Ilen's wood construction is of oak ribs and planks of larch.

As-built initially, she is 56 feet in length overall with a beam of 14 feet and a displacement of 45 tonnes.

Conor O’Brien set sail in August 1926 with two Cadogan cousins from Cape Clear in West Cork, arriving at Port Stanley in January 1927 and handed it over to the new owners.

The Ilen was delivered to the Falkland Islands Company, in exchange for £1,500.

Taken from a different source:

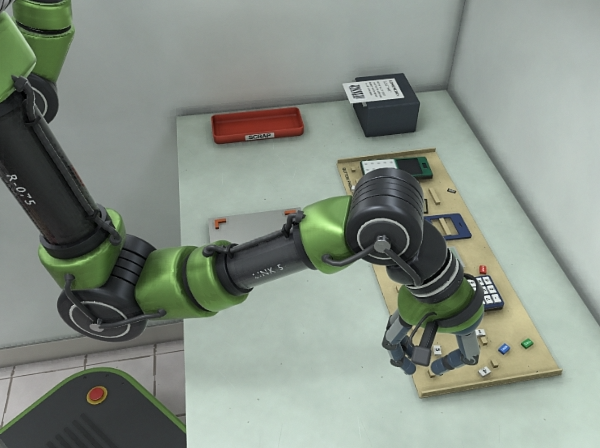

Ilen served for over 70 years as a cargo ship and a ferry in the Falkland Islands, enduring and enjoying the Roaring Forties, the Furious Fifties, and Screaming Sixties. She stayed in service until the early 1990s.

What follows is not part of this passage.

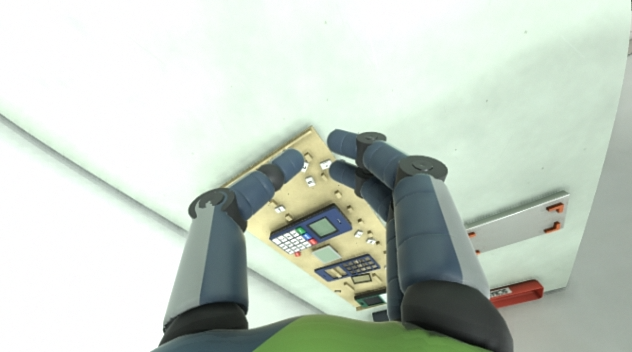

Limerick sailor Gary McMahon and his team located Ilen. MacMahon started looking for her in 1996 and went out to the Falklands and struck a deal with the owner to bring her back to Ireland.

After a lifetime of hard work in the Falklands, Ilen required a ground-up rebuild.

A Russian cargo ship transported her back on a 12,000-mile trip from the Southern Oceans to Dublin. The Ilen was discharged at the Port of Dublin 1997, after an absence from Ireland of 70 years.

It was a collaboration between the Ilen Project in Limerick and Hegarty’s Boatyard in Old Court, near Skibbereen. Much of the heavy lifting, of frames, planking, deadwood & backbone, knees, floors, shelves and stringers, deck beams, and carlins, was done in Hegarty’s. The generally lighter work of preparing sole, bulkheads, deck‐houses fixed furniture, fixtures & fittings, deck fittings, machinery, systems, tanks, spar making and rigging is being done at the Ilen boat building school in Limerick.

Ten years. The boat was much the worse for wear when it returned to West Cork in May 1998, and it remained dormant for ten years before the start of a decade-long restoration.

Ilen now serves as a community floating classroom and cargo vessel – visiting 23 ports in 2019 and making a transatlantic crossing to Greenland as part of a relationship-building project to link youth in Limerick City with youth in Nuuk, west Greenland.

At a mere 56ft, Ilen is capable of visiting most of the small harbours of Ireland.